Aziz, Sıddık Kardeşlerim!

Kastamonu Husrev’i ve Süleyman Rüştü’sü olan Mehmed Feyzi ve Emin’in, üstadlarının Kastamonu’daki hayatının bir tarihçesini, hüsnü zanla haddimden çok fazla senalarını tebdil etmeyerek kabulümün sebebi şudur ki: Bu günlerde Afyon’un büyük me’muru, bir çavuşu bana ihanete vasıta yapıp, güya teveccüh-ü ammeyi hakkımda kırarak, tâ bu vilâyet, Denizli, Isparta gibi Nurlara tam sahip çıkmasın ve Nurlar parlamasın.

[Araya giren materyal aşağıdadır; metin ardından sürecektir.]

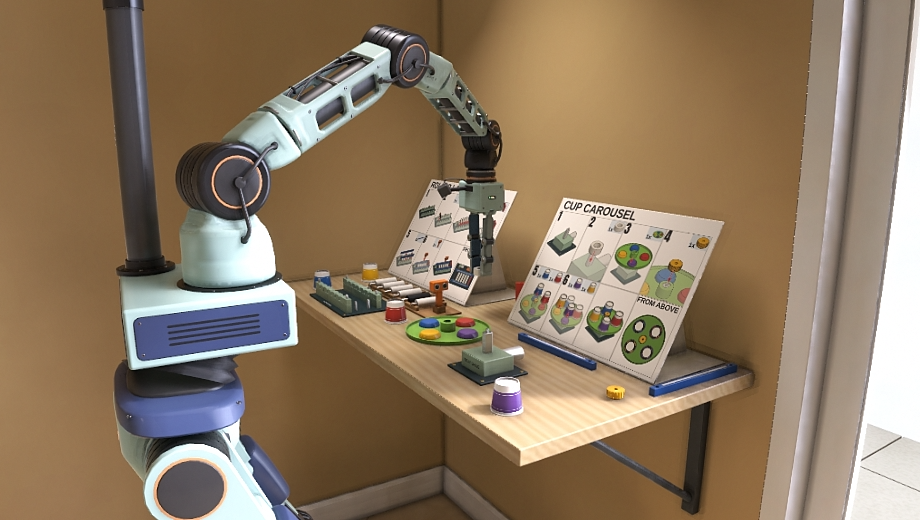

Gerçi ben tahammül ettim, fakat buranın yeni şâkird’lerinin teessürlerinden müteessirdim. Düşünürken, Mehmed Feyzi’nin bu samimane ve âlimane, hürmetkârane mektubu, o herifin ve o âmirinin ihanetlerini yüzlerine vurup hiçe indirerek, teessüratımı tam sildi, süpürdü. Binler derece o iki bedbahttan yüksek olan iki Nurcunun böyle medih ve hürmetleri, onların kanunsuz cebir ve ihanetlerinin aynı zamanda tam tamına tevafuku, Feyzi ve Emin’in sadakatlarının bir kerâmeti olduğuna kanaat ettiğimdir.

* * *

(115)

Kardeşlerim!

Şimdi tebeyyün etti ki: Beni karakola çağırmak, lüzumsuz bahanelerle beni hükümete celbetmekte maksad, ihanet ve halkın nazarında ehemmiyetsizliğim ve bana müttehem vaziyeti vermek için idi. Şimdi tahammülüm kalmadı. Mümkün oldukça oraya beni çağırmamak lâzımdır. Ceza hâkimini görünüz. Bana bir dâva vekili tarzında bir adamı bulunuz; benim bedelime lüzum olsa karakola gitsin. Yirmi beş sene münzevi bir adam, böyle ihanetkâr insanlarla görüşmek, işkenceli bir azabdır. Ben, sekiz sene, Kastamonu’da bir tek def’a valinin -ısrar ile- yanına ve iki def’a da polishaneye gittim. Burada sebebsiz on defadan geçti. Ben, daha gidemem. Hem, doktordan bir rapor alınız, yoksa bu şehre maddî ve ma’nevî zarardır.